There’s not really that much to relate. For many years we have had a calendar of cat pictures, one of those where you tear off a sheet a day. Each picture is accompanied by a story about the cat pictured, or a piece of cat lore, or a grooming tip. Very occasionally it is simply a quote, and that’s how I picked this one up.
Hemingway’s fondness for cats is well-documented and he had something like 50, which makes our eight look unambitious. (NB for a change this is a cat puzzle not preceded by the death of one of them. They’ve all had a very good summer.) Many of Hemingway’s cats were polydactyls – with extra toes – and I did wonder about trying to work something of that into the puzzle. But it proved hard enough to get a reasonably long chain of cats. You tend to end up with Abyssinian, or Birman or similar and there aren’t many cats beginning with N. (Having seen a few Norwegian Forest cats at cat shows, I’m not convinced that they aren’t dogs in drag.)
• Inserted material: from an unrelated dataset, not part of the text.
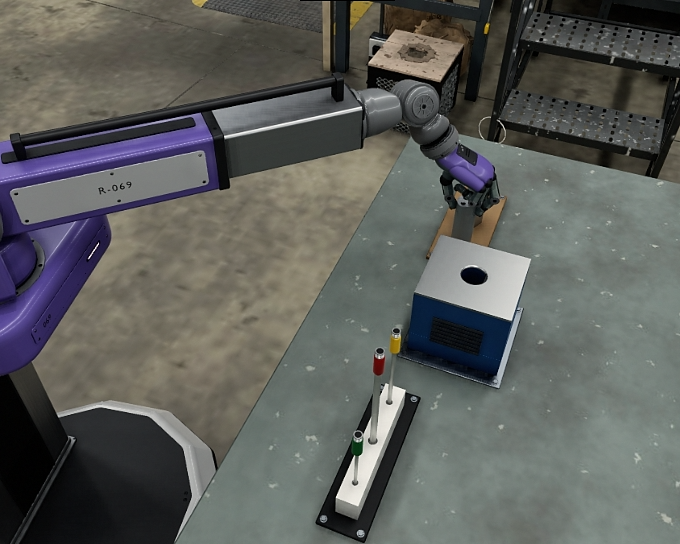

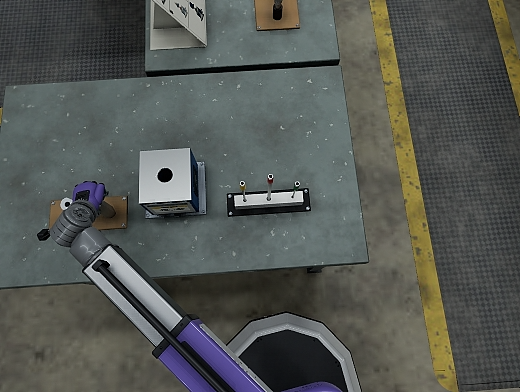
Counting up the length of the chain gave the dimensions of the grid – and I was clearly going to be left with at least a single space in the perimeter (if not three, or five, or…); from that the idea of mirror symmetry evolved. Mirror symmetry can be a bit tricky when it comes to the unchecked letters, and I generally find that there are fewer of them. But in a puzzle where the whole perimeter is effectively unchecked that is no bad thing.